In Wednesday's game, the offense had a solid start, managing two runs on five hits over the first three innings. But then it did next to nothing, putting just three runners on base and going down in order four times. The Cubs had just one runner reach scoring position over the final six innings, and that came with two outs.

“We pitched well. We didn’t score enough runs,” Cubs manager Craig Counsell said to reporters after the game.

Perhaps frustrated fans are tired of Counsell seemingly giving that same answer after every game, but what else can he say?

The Cubs are tied for 24th in MLB in batting average (.233), 24th in slugging percentage (.375) and 23rd in OPS (.685). Their 424 runs rank 10th in the 15-team NL.

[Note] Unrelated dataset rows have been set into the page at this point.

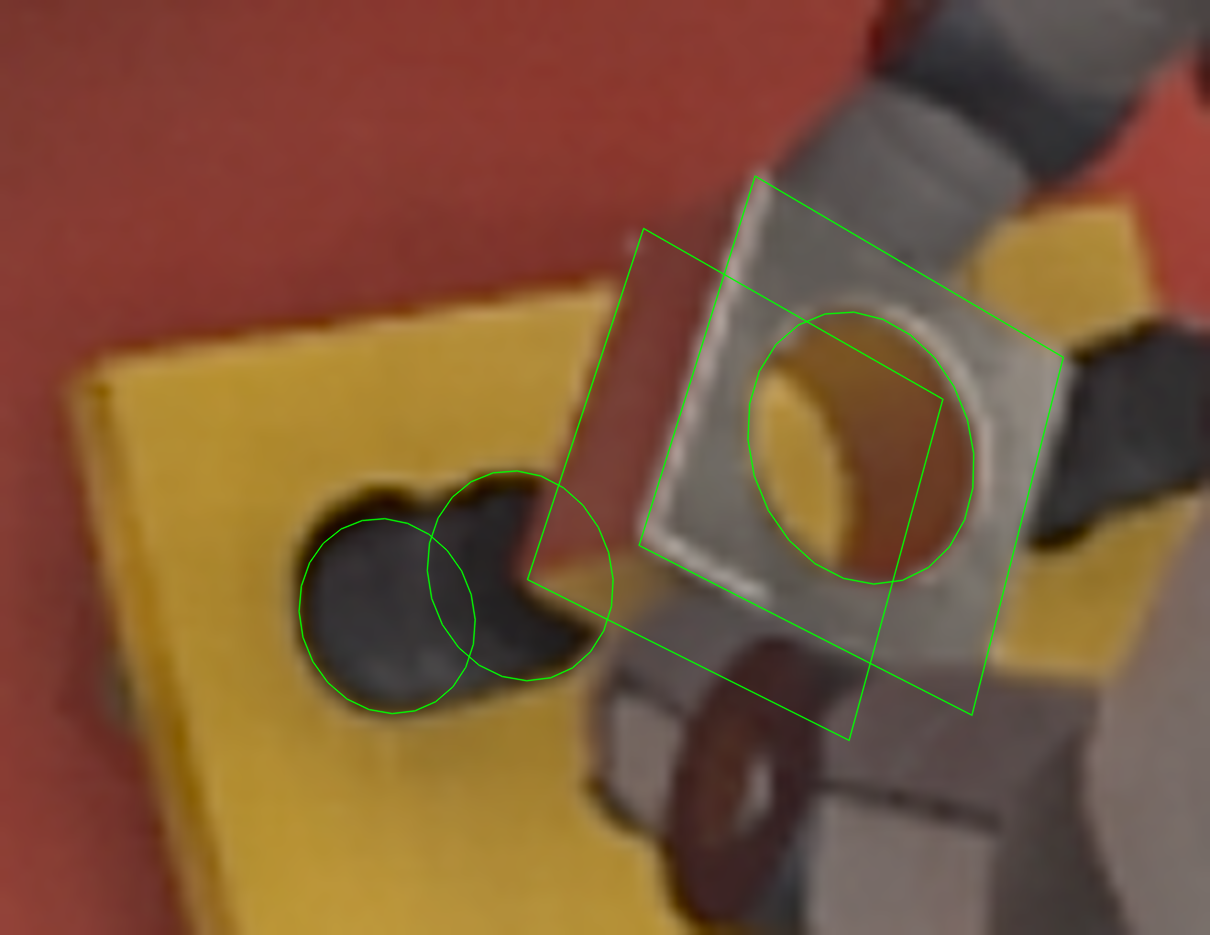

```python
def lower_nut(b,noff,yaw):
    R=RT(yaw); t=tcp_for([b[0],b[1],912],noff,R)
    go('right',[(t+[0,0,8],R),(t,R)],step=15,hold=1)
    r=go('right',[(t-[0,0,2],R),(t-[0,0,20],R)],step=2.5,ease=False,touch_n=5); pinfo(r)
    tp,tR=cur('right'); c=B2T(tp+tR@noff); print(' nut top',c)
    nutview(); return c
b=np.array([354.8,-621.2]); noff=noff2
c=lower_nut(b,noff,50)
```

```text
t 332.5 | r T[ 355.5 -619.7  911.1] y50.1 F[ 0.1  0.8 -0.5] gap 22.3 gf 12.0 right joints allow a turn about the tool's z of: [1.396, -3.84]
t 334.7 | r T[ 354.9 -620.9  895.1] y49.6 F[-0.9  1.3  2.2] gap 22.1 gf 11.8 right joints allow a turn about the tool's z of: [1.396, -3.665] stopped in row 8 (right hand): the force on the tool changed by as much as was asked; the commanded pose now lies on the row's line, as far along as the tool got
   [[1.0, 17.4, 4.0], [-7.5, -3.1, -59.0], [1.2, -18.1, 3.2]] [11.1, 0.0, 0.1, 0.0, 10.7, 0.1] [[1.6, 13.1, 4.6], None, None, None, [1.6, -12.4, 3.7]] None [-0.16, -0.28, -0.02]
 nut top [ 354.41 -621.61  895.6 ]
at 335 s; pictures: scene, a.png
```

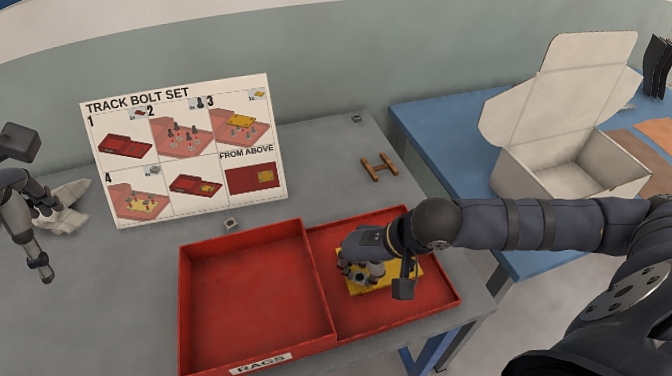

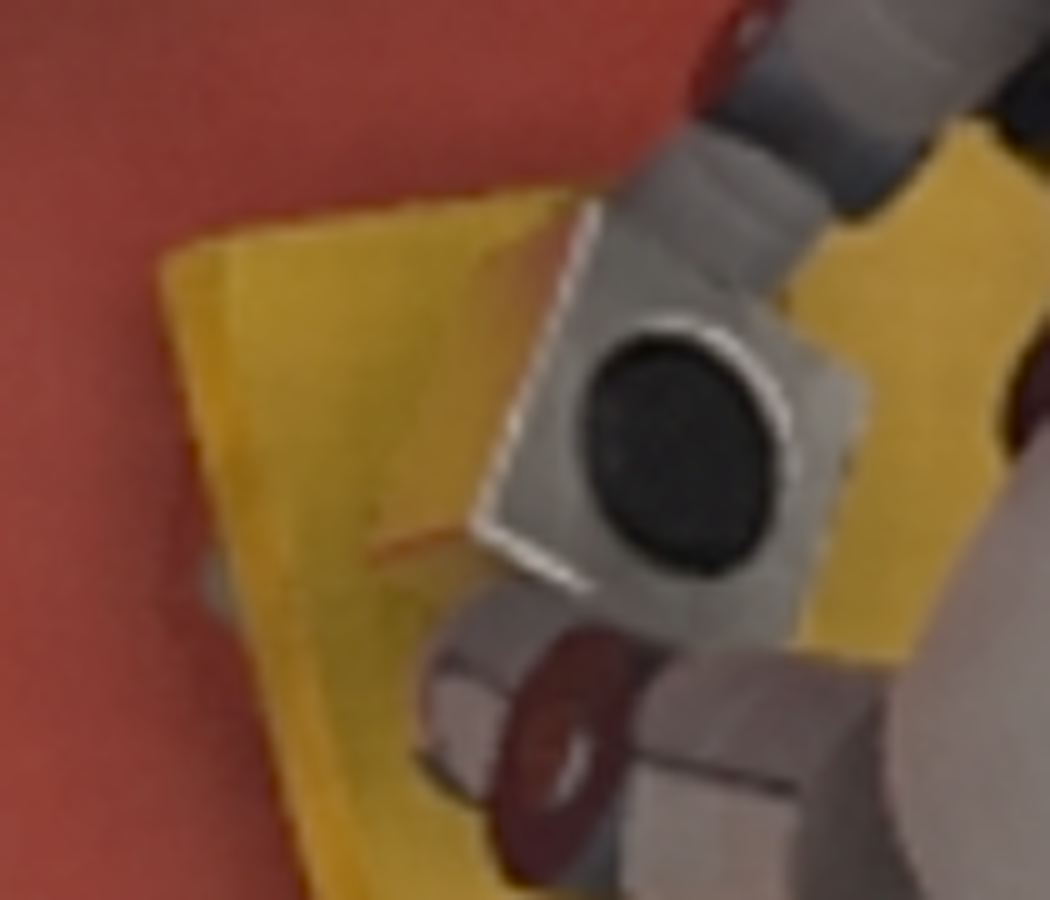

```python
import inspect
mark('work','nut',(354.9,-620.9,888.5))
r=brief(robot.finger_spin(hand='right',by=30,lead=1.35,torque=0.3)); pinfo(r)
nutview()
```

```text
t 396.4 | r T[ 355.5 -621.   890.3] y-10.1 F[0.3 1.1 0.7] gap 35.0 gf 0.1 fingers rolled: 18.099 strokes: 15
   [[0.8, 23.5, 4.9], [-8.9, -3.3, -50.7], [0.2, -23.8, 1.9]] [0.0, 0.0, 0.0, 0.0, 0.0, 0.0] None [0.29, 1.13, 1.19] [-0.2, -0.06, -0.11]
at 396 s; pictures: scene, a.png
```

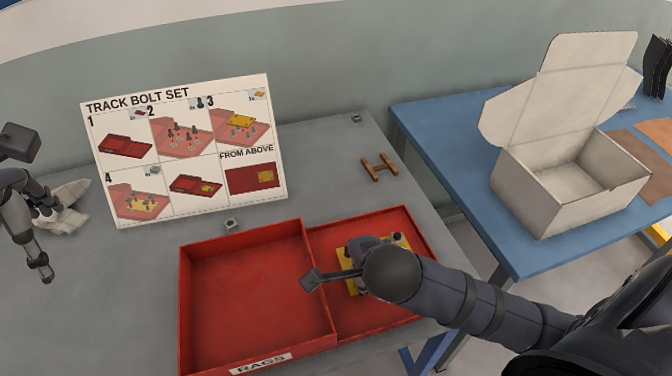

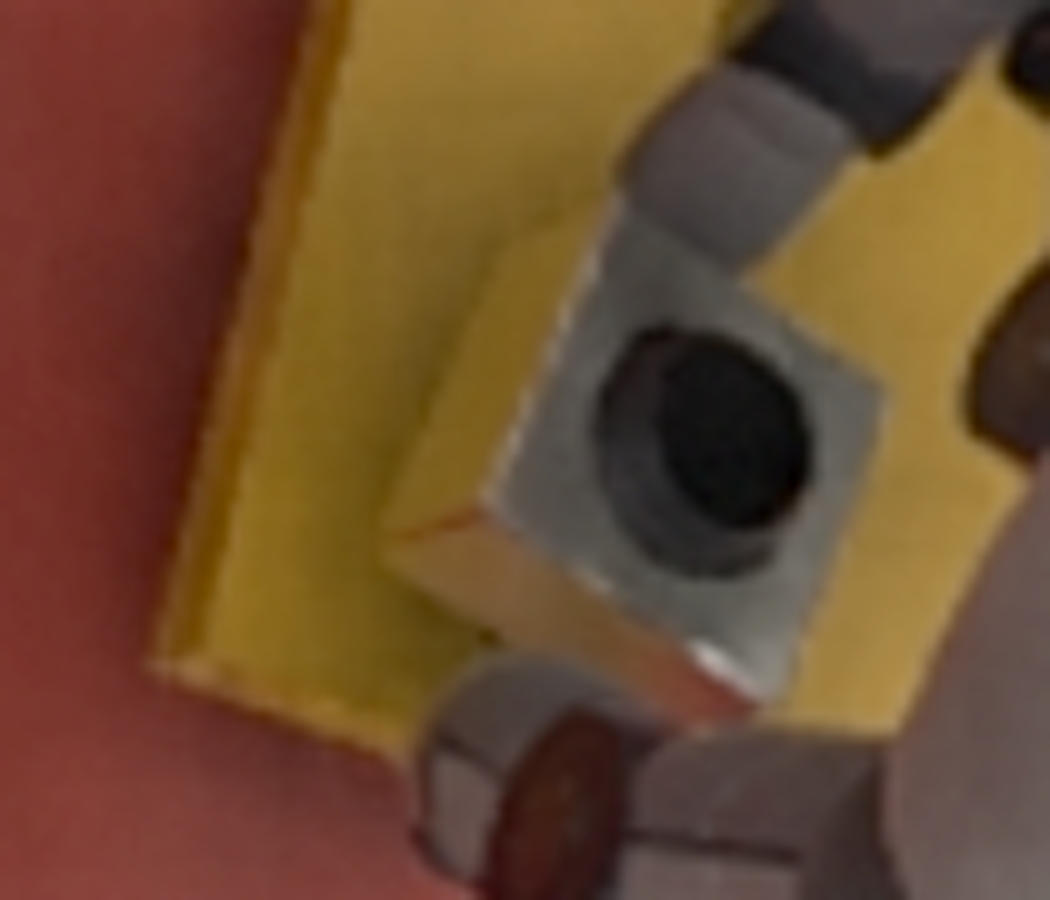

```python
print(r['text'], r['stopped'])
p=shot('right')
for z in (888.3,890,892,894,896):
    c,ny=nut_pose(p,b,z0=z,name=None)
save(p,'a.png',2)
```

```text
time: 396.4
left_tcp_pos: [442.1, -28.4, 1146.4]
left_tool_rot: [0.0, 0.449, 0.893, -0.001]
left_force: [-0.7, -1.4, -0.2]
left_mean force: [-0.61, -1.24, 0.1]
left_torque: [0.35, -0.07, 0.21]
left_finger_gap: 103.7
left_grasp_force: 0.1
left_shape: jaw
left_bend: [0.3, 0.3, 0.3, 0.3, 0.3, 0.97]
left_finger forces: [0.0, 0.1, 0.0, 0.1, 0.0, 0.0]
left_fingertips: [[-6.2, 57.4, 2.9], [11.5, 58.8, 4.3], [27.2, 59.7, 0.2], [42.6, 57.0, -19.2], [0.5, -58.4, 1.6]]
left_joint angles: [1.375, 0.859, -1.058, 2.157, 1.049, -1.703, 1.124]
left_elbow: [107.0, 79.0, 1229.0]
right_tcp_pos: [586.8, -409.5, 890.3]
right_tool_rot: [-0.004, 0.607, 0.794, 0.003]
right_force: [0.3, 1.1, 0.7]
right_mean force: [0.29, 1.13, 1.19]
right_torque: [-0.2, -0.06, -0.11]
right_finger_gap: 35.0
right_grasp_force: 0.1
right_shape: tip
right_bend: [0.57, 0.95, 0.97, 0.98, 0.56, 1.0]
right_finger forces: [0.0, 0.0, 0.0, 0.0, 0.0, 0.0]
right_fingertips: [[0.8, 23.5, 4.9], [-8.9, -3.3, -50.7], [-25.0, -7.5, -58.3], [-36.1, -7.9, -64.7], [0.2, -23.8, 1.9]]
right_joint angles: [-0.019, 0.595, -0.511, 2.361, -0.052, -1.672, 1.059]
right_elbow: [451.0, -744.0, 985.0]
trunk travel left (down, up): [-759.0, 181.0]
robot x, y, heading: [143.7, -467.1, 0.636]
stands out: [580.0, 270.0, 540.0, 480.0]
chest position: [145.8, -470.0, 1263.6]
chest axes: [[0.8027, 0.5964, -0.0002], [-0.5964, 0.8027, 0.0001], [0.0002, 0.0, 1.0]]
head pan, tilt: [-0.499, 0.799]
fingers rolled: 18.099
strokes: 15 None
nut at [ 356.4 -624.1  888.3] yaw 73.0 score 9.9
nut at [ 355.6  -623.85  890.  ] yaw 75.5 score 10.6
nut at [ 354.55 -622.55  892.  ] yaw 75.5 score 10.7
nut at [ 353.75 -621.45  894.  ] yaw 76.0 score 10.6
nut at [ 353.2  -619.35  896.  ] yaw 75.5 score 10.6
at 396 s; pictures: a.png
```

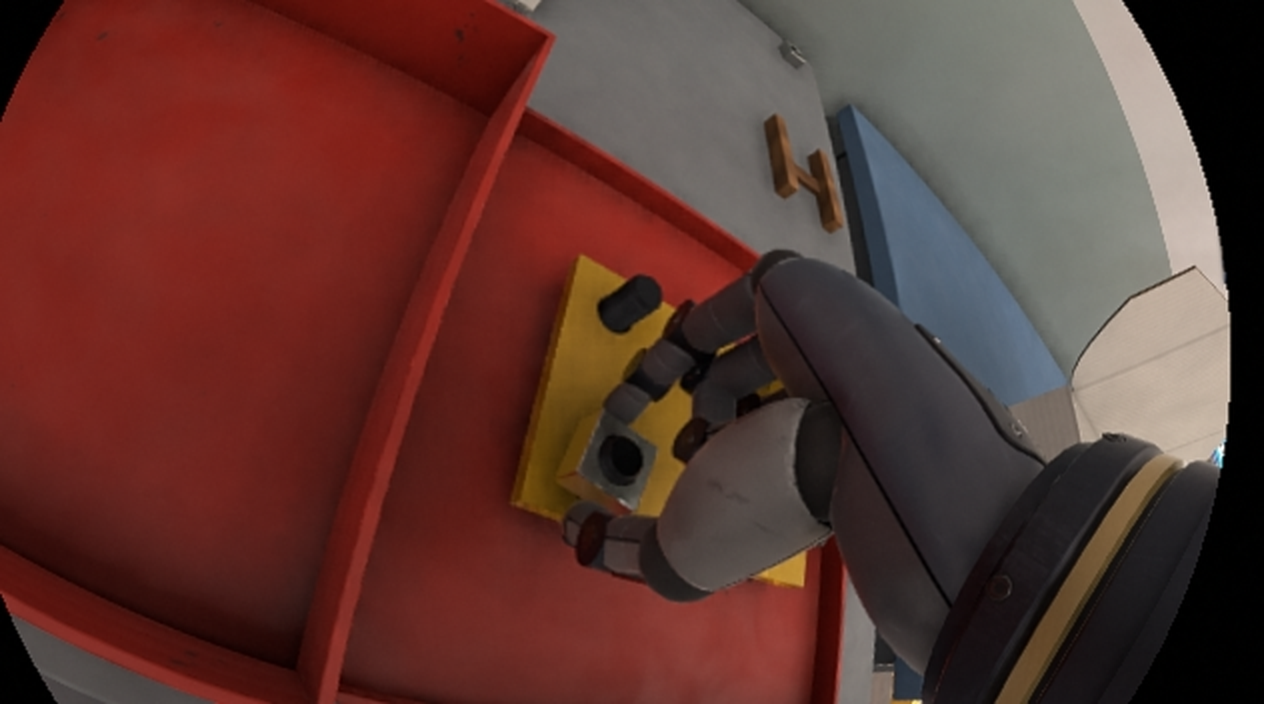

In the most important category — the standings — the Cubs are in last place in the NL Central, one game behind fourth-place Cincinnati and 11 behind first-place Milwaukee. Their chances to win the division are all but mathematically finished.

Their NL Wild Card prospects are certainly better, but not by much.

The Cubs are now five games out of the third and final wild card spot. While making up that deficit is not impossible, the more depressing reality is that they're in 12th place out of 15 NL teams.

Commensurately, the Cubs' FanGraphs playoff odds sunk to around 5% on Thursday, better than only woeful Miami and Colorado and rebuilding Washington in the NL.

Optimists can say that's not 0%, but it's been clear for a while now that 2024 just isn't the Cubs' year, and the front office seems to be in agreement, too.